I think it is wonderful that we begin to interrogate our past so that we can appreciate our present in order to make better plans for the future. We were all besotted with this implausible concept of ‘Hausa-Fulani’ that we tend to ignore other genetic tributaries that constitute the Hausa genetic pool, especially in Kano. Such Majma’al Bahrain is either unknown to many or ignored. Bringing it out means that the ethnic picture of the Hausa is more than the mingling of the Fulani genes with the Hausa – there were dashes of Arab in there thrown for good measure.

For the most part, the Arab voices had been silent. I think it is time for them to voice out their life histories in conversations with their elders. Not to further divide a monolithic Hausa society but demonstrate how the Hausa have been developing into distinct, absorptive people. Clearly, then Hausa is not a language but a people. Ask any individual in Kano with ‘Fulani’ or ‘Arab’ ancestorial roots, and they will tell you they are Hausa, ‘even though my grandmother is Fulani/Arab/Russian/Greek, etc.’

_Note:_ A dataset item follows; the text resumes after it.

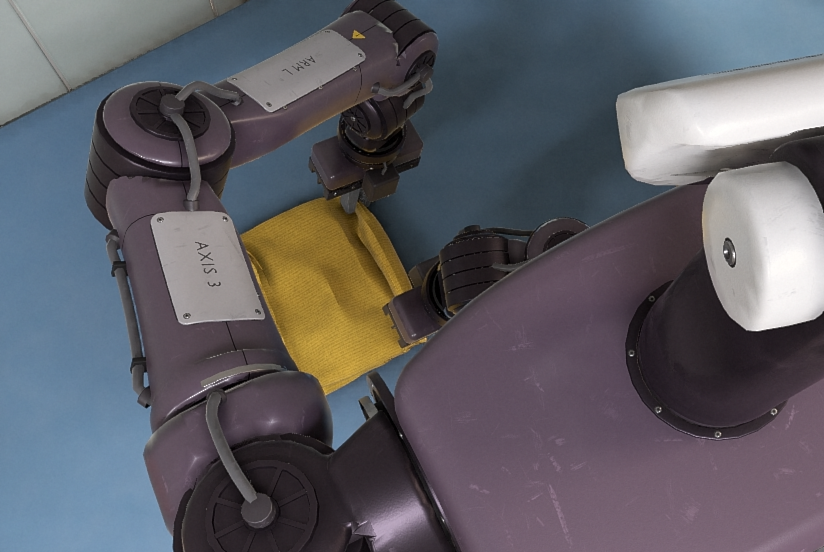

Let’s split hairs here. Having different languages but the same skin colour – whether you are black, white, brown, yellow or (if an alien) green, and submitting to the same central, national governing authority makes you ‘ethnic’. Having the same attributes but without recognition of national authority, only blood and kinship ties make you ‘tribal’. Separation across skin colour is a race, not an ethnic issue. Arabs are a separate race from Africans. So, what happens when the racial divide is crossed (bred)? Will a new ‘race’ emerge?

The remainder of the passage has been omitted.